Die Proteste gegen Polizeigewalt in den USA haben auch in Deutschland zu Demonstrationen gegen Polizeigewalt und Rassismus in der Polizei geführt. Wie wird die Polizei in Deutschland gesehen - wird sie als Dienstleister und Ordnungshüter wahrgenommen oder eher bedrohlich für die Werte und die Ordnung, die eigentlich geschützt werden sollen? Darüber gibt es eine Kontroverse: Auf der einen Seite steht SPD-Co-Chefin Saskia Esken, die der Polizei systemischen Rassismus vorwarf - diese Aussage dann aber wieder relativierte. Auf der anderen Seite steht Bundesinnenminister Horst Seehofer, der der Autorin eines umstrittenen Artikels in der "taz" über die Polizei mit einer Klage gedroht hatte, sich dann aber doch noch besann.
"Unterscheiden zwischen Rassismus als Haltung und der Gewalt"
Rafael Behr war früher selber Polizist und ist heute Polizeisoziologe an der Hamburger Akademie der Polizei. Er sagte im Dlf, man müsse unterscheiden zwischen Rassismus als Haltung und der Gewalt, die daraus möglicherweise als Handlung folge. "Wenn Sie fragen, kommt Rassismus mehr vor als in anderen Berufen, dann muss man schlichweg sagen: Das weiß man nicht", sagte Behr. "Solange Rassismus unter sich bleibt und verbal ausgetauscht wird in den Sozialräumen oder in den Gruppenwagen, nehmen wir das überhaupt nicht so richtig zur Kenntnis."
Die Polizei habe ein Alleinstellungsmerkmal, weil sie die Macht und Befugnis habe, Menschen zu kontrollieren und auch Gewalt anzuwenden - und wenn diese dann rassistisch motiviert sei, dann sei das brenzlig. "Da kommt es dann auch gar nicht auf die Zahl an, sondern überhaupt auf die Tatsache, dass es vorkommt."
"Es sind nicht die einigen, wenigen schwarze Schafe"
Stand heute könne man sicher eines ausschließen, so Behr. "Es sind nicht die einigen, wenigen schwarze Schafe, die mit den anderen nichts zu tun haben.

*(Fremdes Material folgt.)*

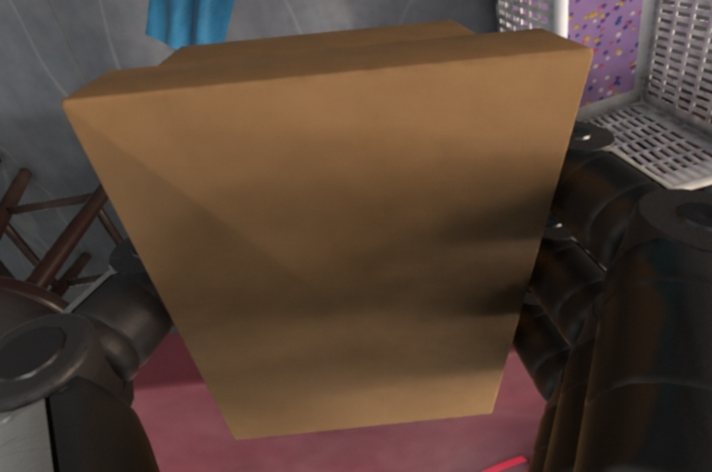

Sie müssen sich Polizei als Kollegialorgan vorstellen, wo viele Leute immer zusammen sind - gerade in der Schutzpolizei." Es gebe Rassisten in der Polizei - explizit, es gebe Reichsbürger, es gebe "alles mögliche, was es in der Bevölkerung auch gibt".
"Das wäre aber nicht so das polizeiliche Problem, wenn es denn Strukturen gäbe, die frühzeitig dieses erkennen und abstellen", sagte Behr weiter. "Diese Strukturen erkenne ich im Moment nicht, weil sich im Prinzip die gesamte Polizei, insbesondere die Berufsvertretungen, gegen Aufklärung stemmen."

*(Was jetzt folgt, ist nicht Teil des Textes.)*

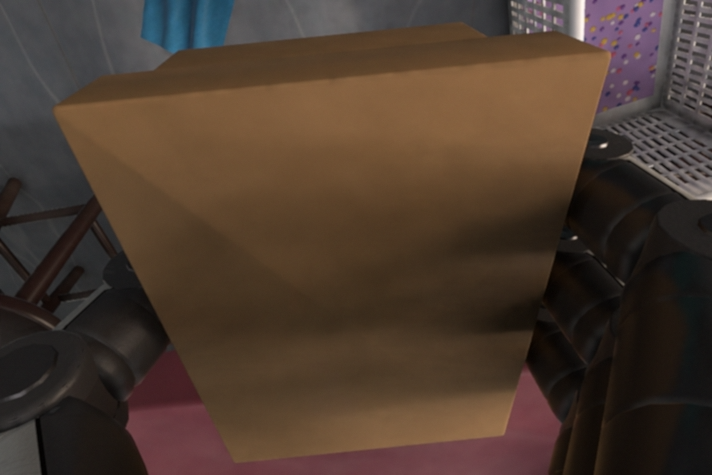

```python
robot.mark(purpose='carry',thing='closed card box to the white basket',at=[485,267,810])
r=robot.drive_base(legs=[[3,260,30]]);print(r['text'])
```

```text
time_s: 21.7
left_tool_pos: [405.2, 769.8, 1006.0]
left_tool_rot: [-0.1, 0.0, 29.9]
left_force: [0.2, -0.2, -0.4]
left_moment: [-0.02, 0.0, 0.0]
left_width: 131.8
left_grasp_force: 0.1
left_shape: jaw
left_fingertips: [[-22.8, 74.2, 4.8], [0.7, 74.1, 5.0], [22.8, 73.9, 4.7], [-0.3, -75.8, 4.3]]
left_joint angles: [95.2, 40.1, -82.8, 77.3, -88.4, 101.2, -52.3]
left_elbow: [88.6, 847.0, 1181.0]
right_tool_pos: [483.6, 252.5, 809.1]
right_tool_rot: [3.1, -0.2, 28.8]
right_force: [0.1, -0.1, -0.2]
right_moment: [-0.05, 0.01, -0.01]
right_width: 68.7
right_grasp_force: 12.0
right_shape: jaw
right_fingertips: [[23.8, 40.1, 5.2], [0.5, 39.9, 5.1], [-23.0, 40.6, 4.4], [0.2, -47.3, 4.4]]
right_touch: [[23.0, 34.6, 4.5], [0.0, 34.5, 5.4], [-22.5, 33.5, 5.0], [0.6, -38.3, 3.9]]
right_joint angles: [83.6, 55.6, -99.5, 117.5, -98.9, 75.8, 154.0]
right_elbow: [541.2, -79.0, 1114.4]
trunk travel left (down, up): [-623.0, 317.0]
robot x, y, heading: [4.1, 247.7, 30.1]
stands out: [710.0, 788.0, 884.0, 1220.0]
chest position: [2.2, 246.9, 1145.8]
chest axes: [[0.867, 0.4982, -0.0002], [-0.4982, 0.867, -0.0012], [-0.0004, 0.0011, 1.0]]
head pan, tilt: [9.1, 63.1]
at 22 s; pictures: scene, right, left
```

"Die jungen Menschen kommen nicht als fertig entwickelte Rassisten zu uns"
Es gebe wenige Strukturen, die rassistische Handlungen als solche identifizierten. "Und das ist ein Mangel", sagte Behr. An der Hamburger Akademie der Polizei bemühe man sich nach Kräften darum, sich dieses Themas anzunehmen. "Nur ist die Ausbildungszeit nicht der Zeitraum und der Prozess, in dem Rassismen zu Tage treten. Wir vermuten, dass es viel mehr Praxiserfahrungen sind, in denen kein Ausbilder mehr in der Nähe ist."
Vieles in der Ausbildung sei eher präventiv. "Die jungen Menschen kommen ja nicht als fertig entwickelte Rassisten zu uns. Im Gegenteil: Die meisten sagen, sie wollen mit Menschen arbeiten und helfen, unterstützen. Da gibt es diesen hohen Anteil soziale Motivation. Aber wir erkennen diejenigen, die schon rigide sind, die schon verhärtet sind, nicht gut. Da muss nachgesteuert werden."